Effect on a Hadron Shower Leakage on the Energy Response and Resolution of Hadron TILE Calorimeter
Y. A. Kulchitsky, et. al

TL;DR
This study investigates how hadron shower leakages affect the energy response and resolution of a specific iron-scintillator calorimeter, revealing unexpected improvements in resolution due to leakage and providing measurements consistent with conventional calorimeters.
Contribution
It provides detailed measurements of shower leakage effects on calorimeter performance, including energy resolution and punchthrough probabilities, for a prototype with a specific tile configuration.
Findings
Leakage at 100 GeV pion energy is about 1.8%, similar to conventional calorimeters.
Unexpectedly, lateral leakage improved energy resolution by 18%.

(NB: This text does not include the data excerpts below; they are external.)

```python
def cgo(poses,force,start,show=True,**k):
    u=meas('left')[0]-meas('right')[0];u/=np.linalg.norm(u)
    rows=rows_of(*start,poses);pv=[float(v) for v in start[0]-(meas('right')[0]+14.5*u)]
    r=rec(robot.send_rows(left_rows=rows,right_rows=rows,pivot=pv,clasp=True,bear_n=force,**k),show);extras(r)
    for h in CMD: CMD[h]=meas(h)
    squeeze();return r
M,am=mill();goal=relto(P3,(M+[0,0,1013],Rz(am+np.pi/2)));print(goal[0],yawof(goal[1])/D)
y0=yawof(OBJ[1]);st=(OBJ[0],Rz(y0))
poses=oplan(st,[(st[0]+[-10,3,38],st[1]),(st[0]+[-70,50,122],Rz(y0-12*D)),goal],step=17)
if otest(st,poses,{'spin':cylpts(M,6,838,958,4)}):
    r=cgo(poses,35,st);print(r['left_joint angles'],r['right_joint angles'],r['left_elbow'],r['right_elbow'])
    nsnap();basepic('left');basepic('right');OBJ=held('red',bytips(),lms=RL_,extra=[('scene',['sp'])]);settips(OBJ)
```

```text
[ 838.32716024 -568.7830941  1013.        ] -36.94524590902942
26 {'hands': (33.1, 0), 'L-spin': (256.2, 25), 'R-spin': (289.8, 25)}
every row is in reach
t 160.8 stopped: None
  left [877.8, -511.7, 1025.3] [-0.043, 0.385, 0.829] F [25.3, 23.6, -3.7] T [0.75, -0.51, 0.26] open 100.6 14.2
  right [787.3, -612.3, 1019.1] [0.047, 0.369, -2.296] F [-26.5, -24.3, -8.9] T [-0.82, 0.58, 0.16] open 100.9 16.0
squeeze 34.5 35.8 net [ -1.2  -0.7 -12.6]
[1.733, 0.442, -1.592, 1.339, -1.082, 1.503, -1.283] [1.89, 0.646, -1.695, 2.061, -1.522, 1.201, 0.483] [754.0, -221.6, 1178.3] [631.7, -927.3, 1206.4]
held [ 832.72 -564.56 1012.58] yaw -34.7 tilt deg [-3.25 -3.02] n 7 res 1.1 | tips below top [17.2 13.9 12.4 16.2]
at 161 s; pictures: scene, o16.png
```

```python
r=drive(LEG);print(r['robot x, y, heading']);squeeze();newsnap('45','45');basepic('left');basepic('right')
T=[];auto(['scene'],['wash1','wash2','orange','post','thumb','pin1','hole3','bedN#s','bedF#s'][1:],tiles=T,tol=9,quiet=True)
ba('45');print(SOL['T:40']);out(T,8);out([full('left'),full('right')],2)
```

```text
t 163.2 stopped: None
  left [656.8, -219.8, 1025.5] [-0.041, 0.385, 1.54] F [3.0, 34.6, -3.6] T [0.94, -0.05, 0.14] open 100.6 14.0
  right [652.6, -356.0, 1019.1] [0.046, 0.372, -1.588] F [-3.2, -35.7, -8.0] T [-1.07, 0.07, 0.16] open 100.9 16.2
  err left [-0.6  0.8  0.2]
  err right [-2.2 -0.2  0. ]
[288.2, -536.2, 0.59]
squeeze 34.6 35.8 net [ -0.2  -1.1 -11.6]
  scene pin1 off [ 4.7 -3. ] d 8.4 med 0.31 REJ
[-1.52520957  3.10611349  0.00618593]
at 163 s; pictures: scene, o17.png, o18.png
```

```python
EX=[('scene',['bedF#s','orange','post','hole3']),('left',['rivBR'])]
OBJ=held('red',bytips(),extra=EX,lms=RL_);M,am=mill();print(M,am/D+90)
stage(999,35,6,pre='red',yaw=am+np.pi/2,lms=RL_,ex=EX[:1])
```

Measured punchthrough probabilities align with previous data and theoretical expectations.
Abstract
The hadronic shower longitudinal and lateral leakages and its effect on the pion response and energy resolution of iron-scintillator barrel hadron prototype calorimeter with longitudinal tile configuration with a thickness of 9.4 nuclear interaction lengths have been investigated. The results are based on 100 GeV pion beam data at incidence angle at impact point Z in the range from - 36 to 20 cm which were obtained during test beam period in May 1995 with setup equipped scintillator detector planes placed behind and back of the calorimeter. The fraction of the energy of 100 GeV pions at leaking out at the back of this calorimeter amounts to 1.8 % and agrees with the one for a conventional iron-scintillator calorimeter. Unexpected behaviour of the energy resolution as a function of leakage is observed: 6 % lateral leakage lead to 18 % improving of energy…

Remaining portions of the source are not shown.